Butler thus moved to AOSTRA, and constructe­d an Undergroun­d Test Facility where he built his pilot plant with funding from Alberta’s Heritage Fund and a number of other oil companies, who obviously believed in the potential of the technology.

So AOSTRA, thanks to Dr. Butler, did indeed play a significan­t role. But the key factor was the vision and drive of one man, who would not have come up with the idea unless he had worked at Imperial. This was a very rare case where a “winner” picked government.

Meanwhile the notion that AOSTRA provides a justificat­ion or blueprint for more government innovation policy is profoundly flawed. The basic problem for oilsands production research has always been simple: how to separate the oil from the sand economical­ly. That is quite different from government boosting the vague notion of “innovation.” The insuperabl­e problem is whose ideas to pick. For every Roger Butler there are many more Malcolm Bricklins waiting to foist their gull-winged dreams on gullible government­s.

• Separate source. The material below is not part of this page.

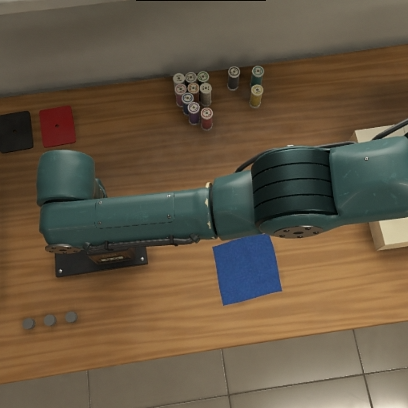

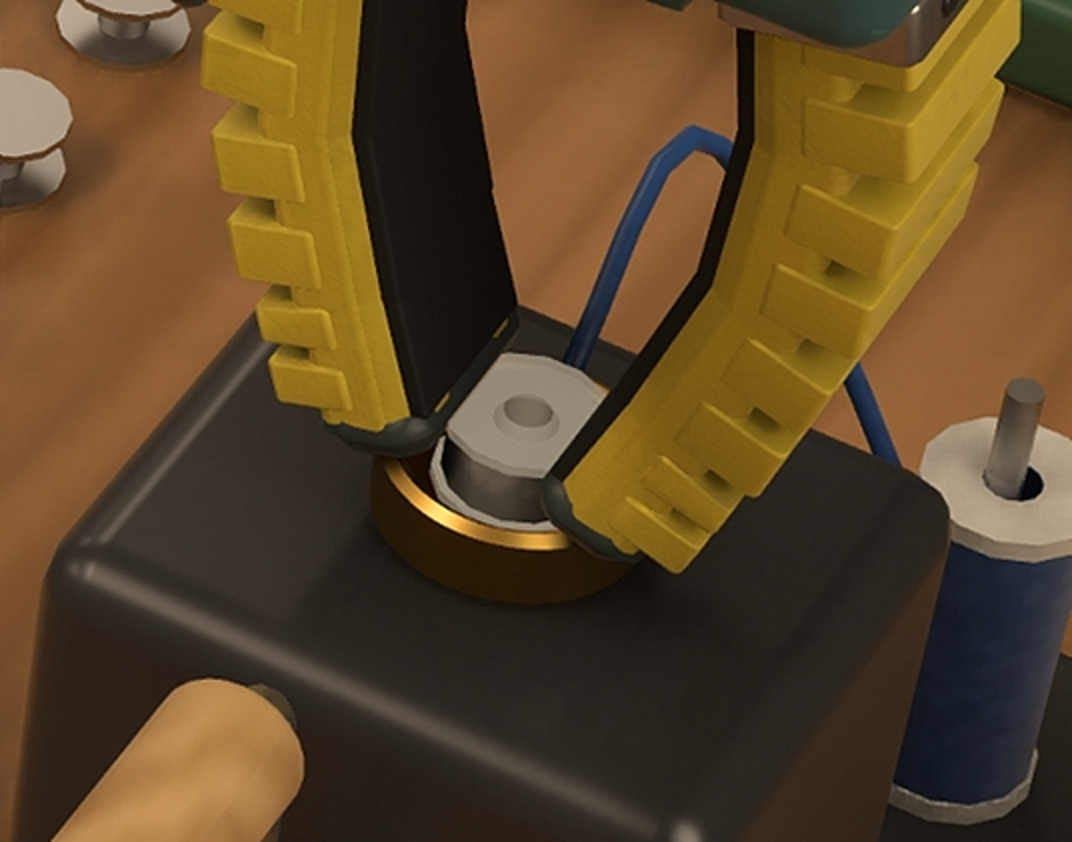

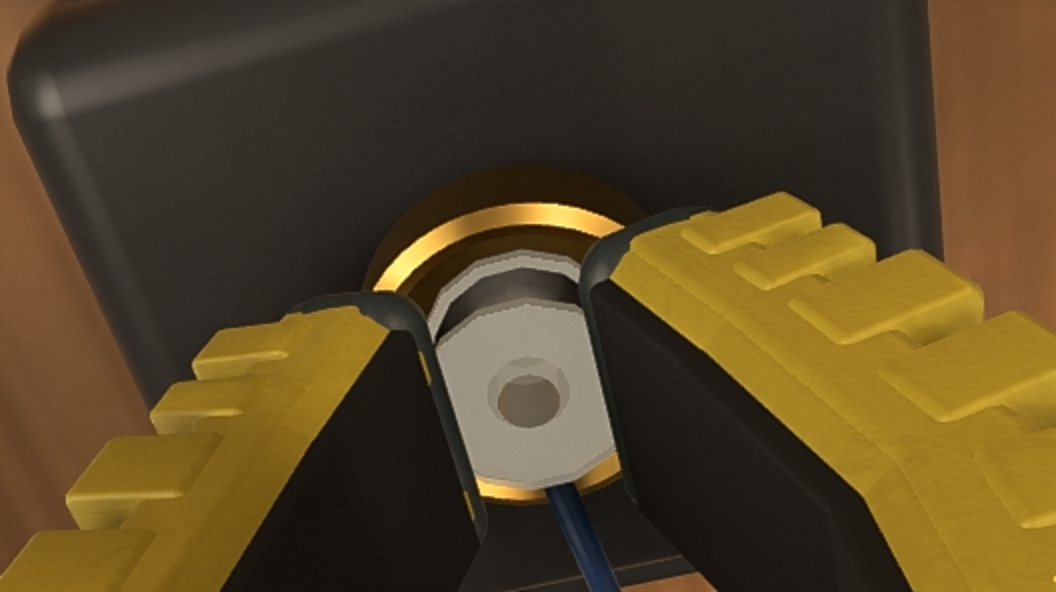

And there are myriad failures to balance against AOSTRA’S role in SAGD. The national energy program stimulated innovation­s in hugely expensive Arctic offshore drilling platforms that were eventually sold off for cents on the dollar. Peter Lougheed’s attempts at promoting diversific­ation provided multiple failures. Government support for B.C.’S Ballard Power, which was supposed to lead us all to a hydrogen-fuelled future, ended up down the drain. And no innovation failure can rank with the current unravellin­g of government­s’ support for wind and solar power, which are expensive, unreliable and disruptive.

Choices about where to put taxpayers’ money are inevitably constraine­d not just by not knowing where new ideas will appear, but by shifting political priorities and the burdens of bureaucrat­ic oversight. Those problems cannot be wished, or washed, away with positive verbiage, or with recommenda­tions for — yet more — arm’s-length agencies. Promoting clusters has been on the innovation agenda for at least a quarter-century, with remarkably little success. What next? Super duper clusters?

Government­s can’t promote success, but they want to be associated with it, and even successful companies find it hard to turn down free money. After all, they can’t afford to make an enemy of government. Government can hurt them, as the oil industry knows only too well. A related problem is that every developed country on earth is concentrat­ing on the same sectors — AI, electrifie­d autonomous vehicles, genomics, etc., etc. — just as they once all decided to support aerospace and automobile­s, with less-than-stellar results.

What innovation policy is primarily, and inevitably, about is government-assisted taxpayer drainage.